Wednesday, August 19, 2015

Have We Learned Anything in Nearly 100 Years? #Statistics #BigData #IrishWater via @ad_greenway

In a short story by Andrew Greenway on data and digital, he writes about the work of Geoffrey Drage nearly 100 years ago. In December 1916, Drage presented a paper to the Royal Statistical Society on "The Reorganisation of Official Statistics and  a Central Statistical Office" (available in Jstor). This paper was published in the Journal of the Royal Statistical Society (Vol. 80, No. 1, pp. 31-64) in 1917. 

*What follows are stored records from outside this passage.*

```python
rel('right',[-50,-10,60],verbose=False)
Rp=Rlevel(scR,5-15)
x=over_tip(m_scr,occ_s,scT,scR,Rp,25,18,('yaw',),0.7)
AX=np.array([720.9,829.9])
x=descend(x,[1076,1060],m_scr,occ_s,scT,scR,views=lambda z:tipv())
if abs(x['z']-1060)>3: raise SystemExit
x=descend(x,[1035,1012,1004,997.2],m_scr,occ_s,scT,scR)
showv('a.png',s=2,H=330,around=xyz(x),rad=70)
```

In 1916 there was no Central Statistics Office in the UK (Ireland of course was part of the UK until 1921), and when I read some of the key findings of Drage's paper I wondered have we learned anything about data and statistics since then. With more news this week from Irish Water of new databases, plus the lack of existing data when the company was set up, and the difficulties they are having with errors - I thought I was reading a list of things wrong with Irish Water (and other bodies), when I read the following findings by Drage:

In 1916, Drage diagnosed six problems with government statistics as follows:
  1. Lack of cooperation between the different departments
  2. The absence of any central or general supervision of national statistics as a whole
  3. Publications (such as the Parliamentary Blue Book) serving conflicting purposes, confusing users like administrative and departmental officers
  4. The inclusion of departmental reports of quantities of matter for the purpose of showing how much work is done in a year
  5. The fact that compulsory powers are too few and seldom applied
  6. Defective supervision in the collection of statistics and the employment, especially for census work, of ill-paid, uneducated, and therefore uninterested persons in the collection.
With the exception of the point #6 above, the others make for interesting reading (though in #6 above you could make a case for front-line staff today being under-valued. It wasn't until 1941 that a Central Statistics Office was set up in the UK when Churchill got fed up with bad data during World War II. The CSO in Ireland was set up in 1949 (we didn't need a war).

It seems to me that problems at the bewildered Irish Water Company with new databases, PPS numbers, data protection, and joining the dots seems to have learned nothing in nearly 100 years. Expect lots more data analysis mess to come!